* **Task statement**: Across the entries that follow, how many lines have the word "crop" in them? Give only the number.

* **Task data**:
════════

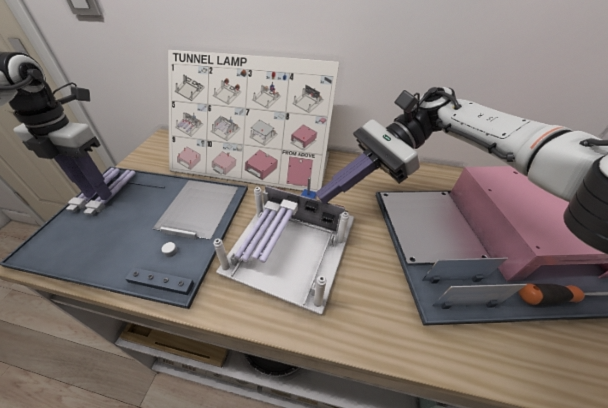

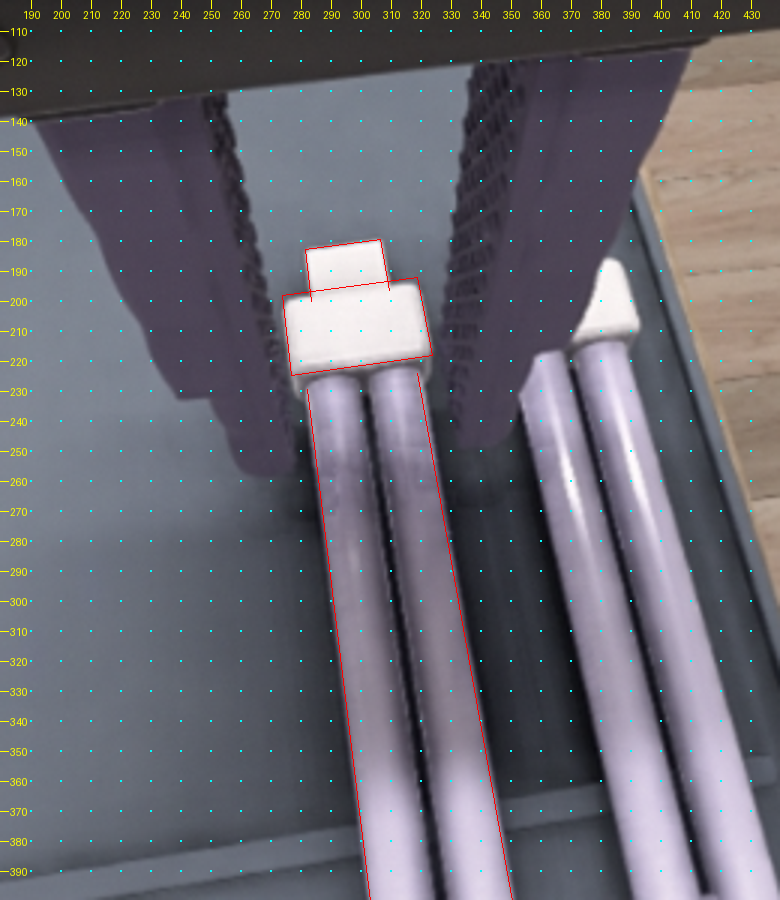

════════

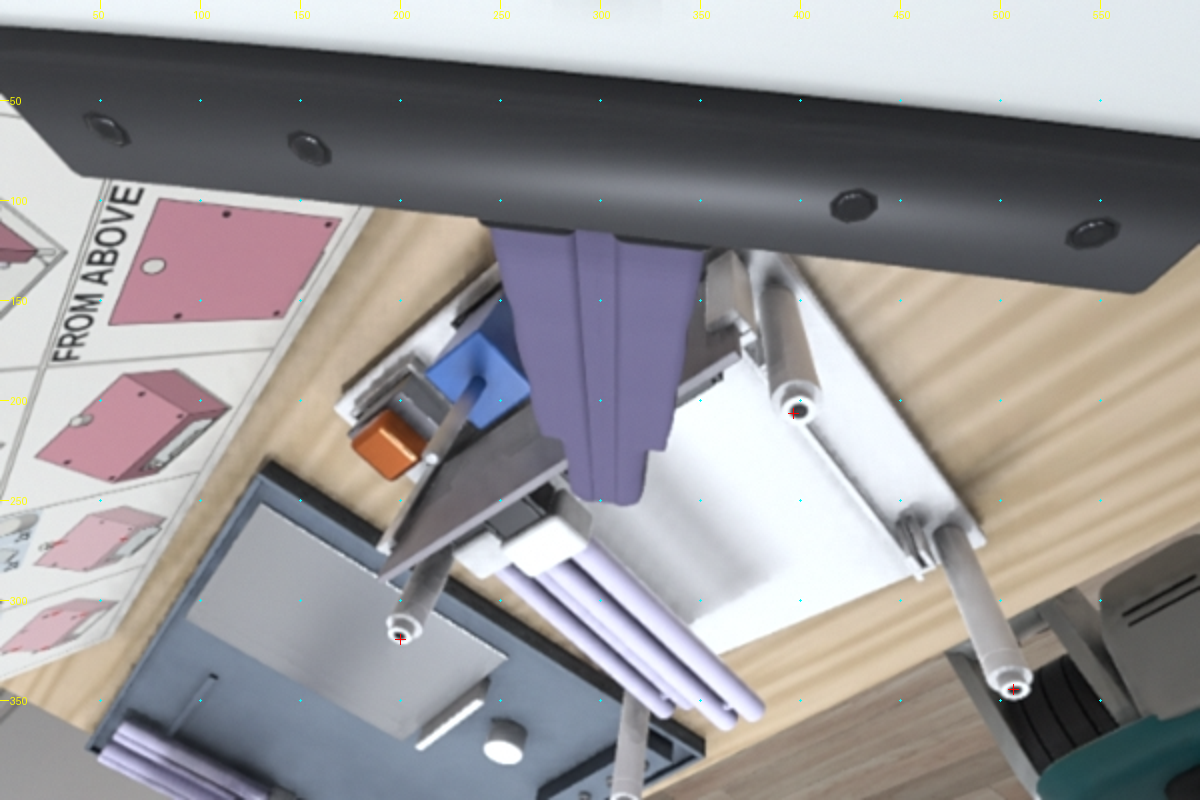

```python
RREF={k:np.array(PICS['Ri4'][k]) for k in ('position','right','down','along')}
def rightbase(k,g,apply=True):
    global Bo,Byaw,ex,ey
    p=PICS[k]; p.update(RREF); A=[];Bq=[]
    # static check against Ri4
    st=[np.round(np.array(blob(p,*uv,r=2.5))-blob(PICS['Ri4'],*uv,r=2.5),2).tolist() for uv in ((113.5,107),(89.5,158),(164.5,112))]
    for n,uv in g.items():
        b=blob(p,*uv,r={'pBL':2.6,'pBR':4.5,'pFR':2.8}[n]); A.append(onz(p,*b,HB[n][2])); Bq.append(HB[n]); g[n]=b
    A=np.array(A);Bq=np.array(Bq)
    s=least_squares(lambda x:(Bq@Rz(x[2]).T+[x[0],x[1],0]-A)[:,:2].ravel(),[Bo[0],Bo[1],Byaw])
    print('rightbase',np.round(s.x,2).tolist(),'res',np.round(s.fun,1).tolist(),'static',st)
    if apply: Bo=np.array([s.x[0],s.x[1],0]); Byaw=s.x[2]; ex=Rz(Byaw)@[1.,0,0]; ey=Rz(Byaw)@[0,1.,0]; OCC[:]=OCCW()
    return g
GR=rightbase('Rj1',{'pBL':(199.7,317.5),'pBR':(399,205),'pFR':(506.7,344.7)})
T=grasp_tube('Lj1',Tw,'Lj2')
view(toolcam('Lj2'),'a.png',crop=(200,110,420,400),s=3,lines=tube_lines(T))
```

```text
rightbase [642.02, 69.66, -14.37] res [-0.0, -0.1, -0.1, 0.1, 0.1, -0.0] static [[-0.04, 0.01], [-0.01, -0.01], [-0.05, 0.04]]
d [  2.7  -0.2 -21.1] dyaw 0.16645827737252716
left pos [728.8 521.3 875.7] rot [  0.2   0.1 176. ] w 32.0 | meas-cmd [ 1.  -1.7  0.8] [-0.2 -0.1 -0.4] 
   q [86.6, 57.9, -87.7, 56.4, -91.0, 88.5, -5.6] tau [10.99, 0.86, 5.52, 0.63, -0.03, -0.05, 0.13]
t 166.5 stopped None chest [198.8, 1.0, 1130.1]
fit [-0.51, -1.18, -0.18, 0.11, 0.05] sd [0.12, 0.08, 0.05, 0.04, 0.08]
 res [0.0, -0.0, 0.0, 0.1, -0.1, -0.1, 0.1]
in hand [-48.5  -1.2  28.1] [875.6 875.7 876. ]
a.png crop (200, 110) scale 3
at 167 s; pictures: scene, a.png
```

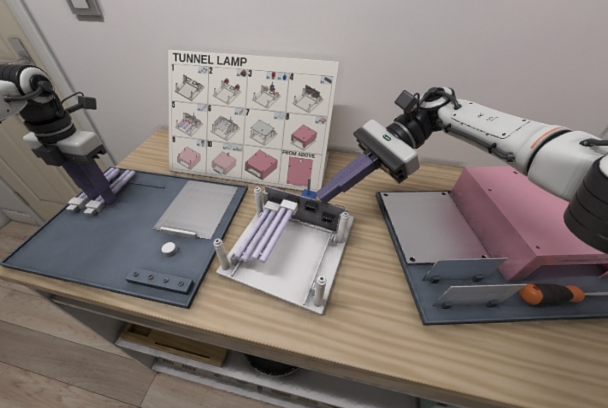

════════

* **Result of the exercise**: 2